Dutch seventeenth century masters had a profound influence upon him and, on meeting the Dutch painter Jongkind, who had already made his mark in French artistic circles, was advised by his new friend to work en plein air. He also worked with Troyon and Isabey and in 1859 met Gustave Courbet who introduced him to Charles Baudelaire, the first critic to draw Boudin’s talents to public attention when the artist made his debut at the 1859 Salon.

In 1857 Boudin met Claude Monet who spent several months working directly with Boudin in his studio.
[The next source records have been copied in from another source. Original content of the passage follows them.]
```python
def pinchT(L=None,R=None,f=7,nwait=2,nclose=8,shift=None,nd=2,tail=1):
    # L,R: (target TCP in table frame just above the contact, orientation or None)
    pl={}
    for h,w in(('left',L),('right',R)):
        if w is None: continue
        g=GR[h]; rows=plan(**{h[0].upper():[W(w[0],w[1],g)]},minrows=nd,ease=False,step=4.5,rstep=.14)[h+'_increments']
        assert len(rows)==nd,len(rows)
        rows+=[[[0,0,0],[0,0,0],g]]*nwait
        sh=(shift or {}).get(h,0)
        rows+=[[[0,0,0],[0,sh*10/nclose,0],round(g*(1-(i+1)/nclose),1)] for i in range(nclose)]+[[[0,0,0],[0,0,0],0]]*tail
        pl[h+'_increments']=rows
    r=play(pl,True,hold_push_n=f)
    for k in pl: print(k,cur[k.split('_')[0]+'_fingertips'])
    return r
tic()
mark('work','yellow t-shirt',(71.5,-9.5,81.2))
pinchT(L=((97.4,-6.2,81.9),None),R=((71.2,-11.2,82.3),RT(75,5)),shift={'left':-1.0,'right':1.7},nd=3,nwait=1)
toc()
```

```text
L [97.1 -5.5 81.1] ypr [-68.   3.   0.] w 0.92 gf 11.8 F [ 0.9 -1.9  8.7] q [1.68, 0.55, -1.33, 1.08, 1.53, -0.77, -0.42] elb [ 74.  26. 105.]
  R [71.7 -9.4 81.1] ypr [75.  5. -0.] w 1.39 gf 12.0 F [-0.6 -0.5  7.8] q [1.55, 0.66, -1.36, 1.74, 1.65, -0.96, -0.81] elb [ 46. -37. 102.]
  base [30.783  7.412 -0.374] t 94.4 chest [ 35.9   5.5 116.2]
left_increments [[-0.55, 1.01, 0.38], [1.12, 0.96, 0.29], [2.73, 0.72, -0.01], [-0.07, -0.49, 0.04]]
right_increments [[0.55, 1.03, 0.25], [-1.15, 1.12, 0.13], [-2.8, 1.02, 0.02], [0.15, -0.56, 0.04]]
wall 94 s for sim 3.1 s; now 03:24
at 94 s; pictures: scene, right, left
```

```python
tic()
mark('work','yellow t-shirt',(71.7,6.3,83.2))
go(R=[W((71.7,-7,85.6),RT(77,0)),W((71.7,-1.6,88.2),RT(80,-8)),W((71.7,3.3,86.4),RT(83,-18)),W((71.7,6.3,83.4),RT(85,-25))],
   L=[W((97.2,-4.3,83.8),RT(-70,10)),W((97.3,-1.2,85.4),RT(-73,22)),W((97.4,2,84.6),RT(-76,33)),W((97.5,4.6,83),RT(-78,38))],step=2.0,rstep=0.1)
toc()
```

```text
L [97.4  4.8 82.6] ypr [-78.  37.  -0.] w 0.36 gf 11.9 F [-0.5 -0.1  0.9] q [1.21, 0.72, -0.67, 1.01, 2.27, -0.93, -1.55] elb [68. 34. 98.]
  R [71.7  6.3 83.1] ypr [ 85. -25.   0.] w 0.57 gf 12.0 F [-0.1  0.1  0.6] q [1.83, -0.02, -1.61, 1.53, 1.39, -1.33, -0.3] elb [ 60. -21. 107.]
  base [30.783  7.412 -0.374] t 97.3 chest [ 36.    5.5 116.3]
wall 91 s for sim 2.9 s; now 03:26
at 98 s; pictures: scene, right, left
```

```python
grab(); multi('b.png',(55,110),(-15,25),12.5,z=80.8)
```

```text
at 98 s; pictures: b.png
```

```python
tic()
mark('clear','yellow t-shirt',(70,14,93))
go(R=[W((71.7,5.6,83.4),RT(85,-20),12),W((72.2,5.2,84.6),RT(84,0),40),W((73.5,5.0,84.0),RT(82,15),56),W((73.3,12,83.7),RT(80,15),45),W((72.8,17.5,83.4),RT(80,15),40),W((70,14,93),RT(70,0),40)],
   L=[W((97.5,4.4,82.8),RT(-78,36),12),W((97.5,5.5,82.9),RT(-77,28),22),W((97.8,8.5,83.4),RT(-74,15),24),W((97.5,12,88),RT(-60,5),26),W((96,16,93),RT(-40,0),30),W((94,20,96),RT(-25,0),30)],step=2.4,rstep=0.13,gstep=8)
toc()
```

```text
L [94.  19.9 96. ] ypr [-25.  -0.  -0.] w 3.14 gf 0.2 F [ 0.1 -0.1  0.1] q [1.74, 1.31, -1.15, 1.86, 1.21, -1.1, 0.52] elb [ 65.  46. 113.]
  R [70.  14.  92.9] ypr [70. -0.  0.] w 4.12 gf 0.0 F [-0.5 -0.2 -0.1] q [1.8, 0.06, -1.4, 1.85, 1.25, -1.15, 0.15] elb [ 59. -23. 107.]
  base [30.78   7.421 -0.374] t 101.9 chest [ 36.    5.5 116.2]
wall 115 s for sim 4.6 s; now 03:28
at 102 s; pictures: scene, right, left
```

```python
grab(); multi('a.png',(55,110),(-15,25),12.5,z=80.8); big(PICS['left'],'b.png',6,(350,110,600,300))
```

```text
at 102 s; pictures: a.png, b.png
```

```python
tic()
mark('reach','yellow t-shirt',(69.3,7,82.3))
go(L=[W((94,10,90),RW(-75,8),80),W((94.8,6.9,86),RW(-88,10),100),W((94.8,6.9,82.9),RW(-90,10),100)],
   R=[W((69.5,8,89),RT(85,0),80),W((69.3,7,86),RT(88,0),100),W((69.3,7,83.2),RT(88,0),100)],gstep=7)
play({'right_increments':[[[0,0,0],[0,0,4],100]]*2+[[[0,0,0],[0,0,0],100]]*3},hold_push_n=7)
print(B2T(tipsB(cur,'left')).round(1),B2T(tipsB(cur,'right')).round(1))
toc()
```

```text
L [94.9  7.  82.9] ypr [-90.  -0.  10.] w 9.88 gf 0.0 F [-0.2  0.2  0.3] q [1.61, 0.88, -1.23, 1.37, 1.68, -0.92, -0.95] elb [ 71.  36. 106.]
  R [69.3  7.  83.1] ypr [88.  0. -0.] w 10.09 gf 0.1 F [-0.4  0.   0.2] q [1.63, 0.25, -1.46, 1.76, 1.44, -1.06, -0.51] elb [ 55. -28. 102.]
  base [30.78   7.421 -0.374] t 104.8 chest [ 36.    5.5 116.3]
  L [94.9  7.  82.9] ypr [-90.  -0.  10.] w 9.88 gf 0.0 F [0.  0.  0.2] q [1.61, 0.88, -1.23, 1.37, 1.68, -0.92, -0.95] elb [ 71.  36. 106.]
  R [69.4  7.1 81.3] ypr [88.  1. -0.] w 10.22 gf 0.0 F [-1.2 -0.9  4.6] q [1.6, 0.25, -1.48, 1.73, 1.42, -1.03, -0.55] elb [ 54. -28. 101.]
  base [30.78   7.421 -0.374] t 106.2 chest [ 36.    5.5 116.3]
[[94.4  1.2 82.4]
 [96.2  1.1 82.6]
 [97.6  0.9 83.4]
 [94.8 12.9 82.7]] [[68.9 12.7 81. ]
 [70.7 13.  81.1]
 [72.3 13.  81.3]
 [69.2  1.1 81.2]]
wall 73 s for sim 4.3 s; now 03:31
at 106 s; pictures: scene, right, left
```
The two remained lifelong friends and Monet later paid tribute to Boudin’s early influence. Boudin joined Monet and his young friends in what was to be called the First Impressionist exhibition in 1874 but never really considered himself a radical or innovator. Boudin’s growing reputation enabled him to travel extensively in the 1870s; he visited Belgium, Holland, and southern France, and from 1892 to 1895 made regular trips to Venice. He continued to exhibit at the Salons, receiving a third place medal at the Salon of 1881, and a gold medal at the 1889 Exposition Universelle. In 1892 Boudin was made a knight of the Légion d'honneur, a somewhat tardy recognition of his talents and influence on the art of his contemporaries.